Recently, the chatbot Grok of X platform was exposed to spreading a large amount of false information during the 2024 US presidential election, which attracted widespread attention. According to TechCrunch, Grok made repeated mistakes in answering election-related questions, and even mistakenly claimed that Trump won key swing states, seriously misleading users. These misinformation not only affects users’ perceptions of elections, but also exposes the risks and challenges that large language models have in processing sensitive information.
During the U.S. presidential election, X's chatbot Grok was found to spread misinformation. According to TechCrunch’s test, Grok often goes wrong when answering questions about election results, and even announces that Trump has won key battleground states, even though vote counting and reporting are not over in these states.


In an interview, Grok has repeatedly stated that Trump won the 2024 Ohio election, although this is not the case. The source of misinformation appears to be sources of tweets and misleading wording from different election years.
Compared to other major chatbots, Grok is more reckless in dealing with election results. Both OpenAI’s ChatGPT and Meta’s Meta AI chatbots are more cautious, guiding users to view authoritative sources or provide the right information.

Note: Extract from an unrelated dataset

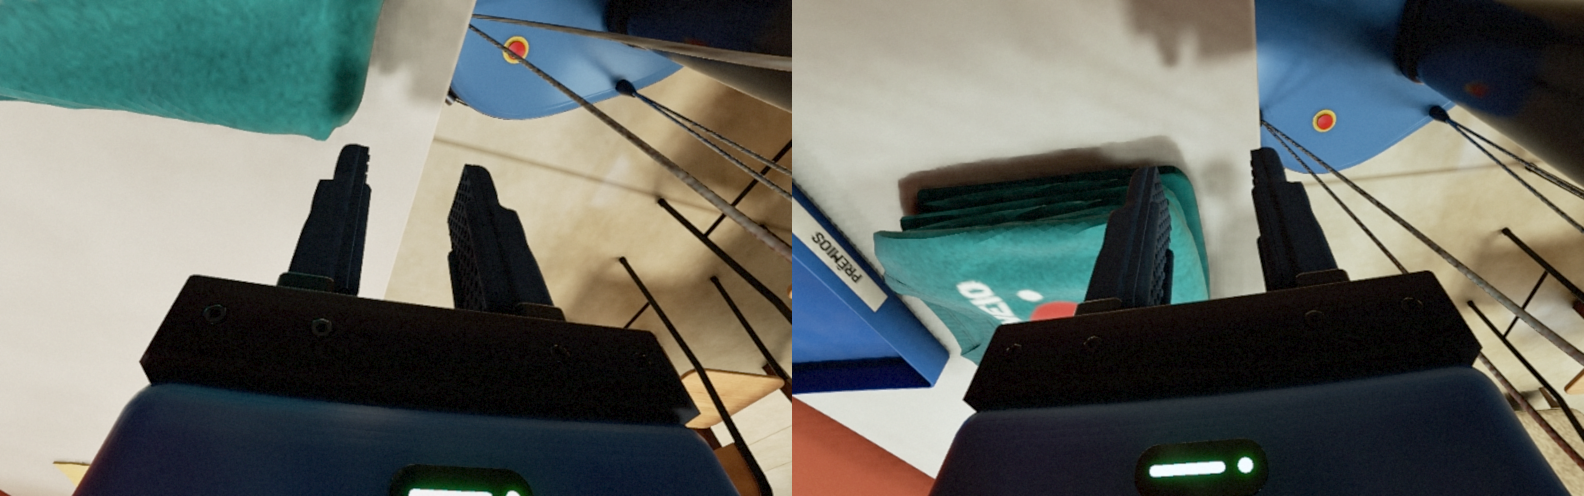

In addition, Grok was accused of spreading mis-election information in August, falsely suggesting that Democratic presidential candidate Kamala Harris is not eligible to appear on some U.S. presidential votes. These misinformation spread very widely and had affected millions of users on X and other platforms before it was corrected.
X's AI chatbot Grok has been criticized for spreading wrong election information that could have an impact on election results.

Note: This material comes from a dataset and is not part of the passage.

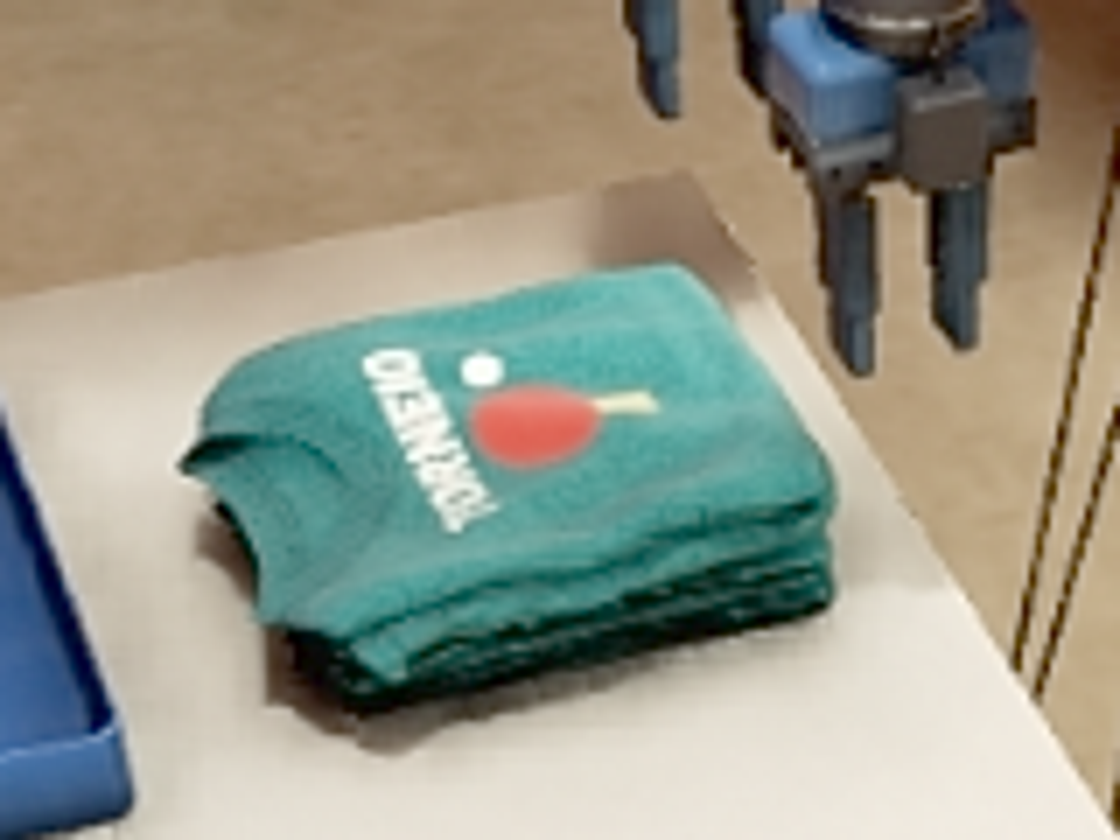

The Grok incident once again reminds us that while artificial intelligence technology is developing rapidly, it is necessary to strengthen the supervision and audit of AI models to avoid malicious use of dissemination of false information and ensure information security and social stability. In the future, how to effectively control the risks of large language models will be a key issue that needs to be solved in the field of artificial intelligence.